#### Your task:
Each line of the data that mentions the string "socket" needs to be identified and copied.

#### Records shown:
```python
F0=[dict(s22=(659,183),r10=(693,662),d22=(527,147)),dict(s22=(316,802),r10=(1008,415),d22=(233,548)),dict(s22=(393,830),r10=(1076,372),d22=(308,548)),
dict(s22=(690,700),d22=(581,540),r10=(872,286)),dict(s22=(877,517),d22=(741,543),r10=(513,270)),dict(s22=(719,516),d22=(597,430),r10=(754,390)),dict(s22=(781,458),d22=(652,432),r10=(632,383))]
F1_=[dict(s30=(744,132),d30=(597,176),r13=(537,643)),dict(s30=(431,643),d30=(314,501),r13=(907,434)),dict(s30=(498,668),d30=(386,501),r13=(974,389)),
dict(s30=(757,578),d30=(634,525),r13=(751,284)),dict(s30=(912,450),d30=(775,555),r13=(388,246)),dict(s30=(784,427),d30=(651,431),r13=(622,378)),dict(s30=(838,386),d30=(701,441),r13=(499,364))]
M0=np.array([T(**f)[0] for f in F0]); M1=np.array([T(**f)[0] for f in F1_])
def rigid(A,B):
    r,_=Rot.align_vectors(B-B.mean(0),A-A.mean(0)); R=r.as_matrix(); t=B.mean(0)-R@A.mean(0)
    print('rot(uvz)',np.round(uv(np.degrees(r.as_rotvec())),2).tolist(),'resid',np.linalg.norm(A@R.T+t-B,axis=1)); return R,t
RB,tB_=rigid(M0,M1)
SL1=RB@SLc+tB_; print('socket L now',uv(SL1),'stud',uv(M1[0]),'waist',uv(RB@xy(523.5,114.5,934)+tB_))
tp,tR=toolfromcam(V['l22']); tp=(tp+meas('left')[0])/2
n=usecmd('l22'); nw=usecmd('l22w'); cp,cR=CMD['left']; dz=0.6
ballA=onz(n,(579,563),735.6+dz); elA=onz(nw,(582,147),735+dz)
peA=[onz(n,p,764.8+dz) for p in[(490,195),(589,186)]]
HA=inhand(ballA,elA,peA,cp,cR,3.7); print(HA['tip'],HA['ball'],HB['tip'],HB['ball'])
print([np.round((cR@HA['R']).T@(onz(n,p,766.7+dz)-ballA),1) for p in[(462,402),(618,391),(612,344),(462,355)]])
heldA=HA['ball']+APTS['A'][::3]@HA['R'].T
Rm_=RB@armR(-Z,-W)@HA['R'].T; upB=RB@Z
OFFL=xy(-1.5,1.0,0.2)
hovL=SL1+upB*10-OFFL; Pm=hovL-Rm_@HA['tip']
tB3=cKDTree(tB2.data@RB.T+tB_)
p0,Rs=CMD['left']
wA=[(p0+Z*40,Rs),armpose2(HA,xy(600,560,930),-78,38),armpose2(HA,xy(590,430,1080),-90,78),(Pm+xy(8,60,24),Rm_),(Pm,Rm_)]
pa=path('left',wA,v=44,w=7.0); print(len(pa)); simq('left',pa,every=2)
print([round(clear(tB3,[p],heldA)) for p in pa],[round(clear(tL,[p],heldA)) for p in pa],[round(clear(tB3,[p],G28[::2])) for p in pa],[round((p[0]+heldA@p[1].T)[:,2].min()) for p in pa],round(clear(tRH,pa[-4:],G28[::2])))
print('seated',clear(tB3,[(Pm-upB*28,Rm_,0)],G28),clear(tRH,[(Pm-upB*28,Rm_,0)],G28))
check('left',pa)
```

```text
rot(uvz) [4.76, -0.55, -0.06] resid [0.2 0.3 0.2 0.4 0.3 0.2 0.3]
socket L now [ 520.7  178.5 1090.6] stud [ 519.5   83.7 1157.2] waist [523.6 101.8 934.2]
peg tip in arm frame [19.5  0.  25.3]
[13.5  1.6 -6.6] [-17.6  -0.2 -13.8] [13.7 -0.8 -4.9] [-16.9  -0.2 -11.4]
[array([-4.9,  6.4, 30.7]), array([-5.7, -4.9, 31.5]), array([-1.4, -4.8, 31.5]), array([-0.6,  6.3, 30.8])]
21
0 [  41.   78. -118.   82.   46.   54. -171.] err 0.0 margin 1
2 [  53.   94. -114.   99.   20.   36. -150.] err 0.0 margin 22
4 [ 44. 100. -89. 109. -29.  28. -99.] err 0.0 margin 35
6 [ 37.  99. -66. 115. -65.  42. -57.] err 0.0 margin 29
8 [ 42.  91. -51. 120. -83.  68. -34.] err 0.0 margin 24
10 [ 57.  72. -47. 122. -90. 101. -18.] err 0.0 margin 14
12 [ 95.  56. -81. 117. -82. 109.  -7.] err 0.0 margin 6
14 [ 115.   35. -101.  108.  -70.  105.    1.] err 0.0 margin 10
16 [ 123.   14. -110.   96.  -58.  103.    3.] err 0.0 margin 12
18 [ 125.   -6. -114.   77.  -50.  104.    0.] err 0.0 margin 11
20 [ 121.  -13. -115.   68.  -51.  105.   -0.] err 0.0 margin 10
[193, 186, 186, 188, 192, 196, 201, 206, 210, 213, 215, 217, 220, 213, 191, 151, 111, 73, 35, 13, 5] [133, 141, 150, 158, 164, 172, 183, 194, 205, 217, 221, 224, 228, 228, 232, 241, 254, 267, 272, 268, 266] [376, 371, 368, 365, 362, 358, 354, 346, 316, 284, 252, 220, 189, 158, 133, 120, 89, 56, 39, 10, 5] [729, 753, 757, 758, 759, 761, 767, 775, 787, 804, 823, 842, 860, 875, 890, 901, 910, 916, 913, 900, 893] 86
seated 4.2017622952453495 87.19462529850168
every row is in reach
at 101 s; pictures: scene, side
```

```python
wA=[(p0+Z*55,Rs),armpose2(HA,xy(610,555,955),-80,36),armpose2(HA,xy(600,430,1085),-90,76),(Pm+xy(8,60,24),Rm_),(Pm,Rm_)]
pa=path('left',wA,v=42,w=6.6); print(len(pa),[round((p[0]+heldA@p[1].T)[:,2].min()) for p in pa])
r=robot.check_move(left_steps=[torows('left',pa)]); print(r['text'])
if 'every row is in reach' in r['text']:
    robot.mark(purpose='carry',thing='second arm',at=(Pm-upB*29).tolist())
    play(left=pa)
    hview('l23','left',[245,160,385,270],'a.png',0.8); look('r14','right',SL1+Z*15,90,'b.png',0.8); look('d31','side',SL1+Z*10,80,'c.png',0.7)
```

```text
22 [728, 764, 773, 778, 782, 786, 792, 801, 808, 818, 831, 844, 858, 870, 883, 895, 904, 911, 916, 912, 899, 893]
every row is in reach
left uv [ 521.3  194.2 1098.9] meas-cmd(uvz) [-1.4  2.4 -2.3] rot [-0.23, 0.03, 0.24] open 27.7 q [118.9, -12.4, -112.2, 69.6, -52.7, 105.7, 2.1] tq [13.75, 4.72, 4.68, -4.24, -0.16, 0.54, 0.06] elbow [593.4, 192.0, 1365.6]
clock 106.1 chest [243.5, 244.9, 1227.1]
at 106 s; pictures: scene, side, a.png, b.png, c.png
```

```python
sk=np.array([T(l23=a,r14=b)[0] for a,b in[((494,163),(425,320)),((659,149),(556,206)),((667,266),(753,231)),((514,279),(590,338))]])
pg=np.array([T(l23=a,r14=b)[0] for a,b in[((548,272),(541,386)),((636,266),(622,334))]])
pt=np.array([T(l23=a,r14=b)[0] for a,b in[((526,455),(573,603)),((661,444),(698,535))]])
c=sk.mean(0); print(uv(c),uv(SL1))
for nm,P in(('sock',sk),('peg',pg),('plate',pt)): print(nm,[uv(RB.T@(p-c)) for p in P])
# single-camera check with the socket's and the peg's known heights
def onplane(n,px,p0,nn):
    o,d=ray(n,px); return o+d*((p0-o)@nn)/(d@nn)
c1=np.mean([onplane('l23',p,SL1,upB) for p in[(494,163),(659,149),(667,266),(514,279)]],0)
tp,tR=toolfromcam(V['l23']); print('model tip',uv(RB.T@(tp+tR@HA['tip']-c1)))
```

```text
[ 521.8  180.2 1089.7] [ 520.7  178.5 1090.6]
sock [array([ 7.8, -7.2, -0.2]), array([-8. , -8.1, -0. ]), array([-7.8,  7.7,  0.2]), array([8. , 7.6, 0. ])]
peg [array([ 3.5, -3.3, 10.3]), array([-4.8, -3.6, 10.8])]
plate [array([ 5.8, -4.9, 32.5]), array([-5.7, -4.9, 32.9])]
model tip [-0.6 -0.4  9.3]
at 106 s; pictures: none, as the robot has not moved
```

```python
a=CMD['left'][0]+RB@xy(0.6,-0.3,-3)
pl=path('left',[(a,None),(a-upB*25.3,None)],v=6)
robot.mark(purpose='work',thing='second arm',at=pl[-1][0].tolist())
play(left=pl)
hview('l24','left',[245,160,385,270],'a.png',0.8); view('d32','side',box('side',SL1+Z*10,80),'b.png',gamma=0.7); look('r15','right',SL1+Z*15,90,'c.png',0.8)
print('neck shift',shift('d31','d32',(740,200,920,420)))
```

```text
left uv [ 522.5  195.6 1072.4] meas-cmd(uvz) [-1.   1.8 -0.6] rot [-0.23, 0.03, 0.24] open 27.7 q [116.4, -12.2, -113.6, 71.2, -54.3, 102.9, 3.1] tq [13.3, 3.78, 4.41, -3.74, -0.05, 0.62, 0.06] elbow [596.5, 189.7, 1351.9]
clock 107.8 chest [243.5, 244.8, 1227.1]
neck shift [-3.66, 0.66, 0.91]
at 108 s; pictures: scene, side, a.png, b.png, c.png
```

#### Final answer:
SL1=RB@SLc+tB_; print('socket L now',uv(SL1),'stud',uv(M1[0]),'waist',uv(RB@xy(523.5,114.5,934)+tB_))
socket L now [ 520.7  178.5 1090.6] stud [ 519.5   83.7 1157.2] waist [523.6 101.8 934.2]
# single-camera check with the socket's and the peg's known heights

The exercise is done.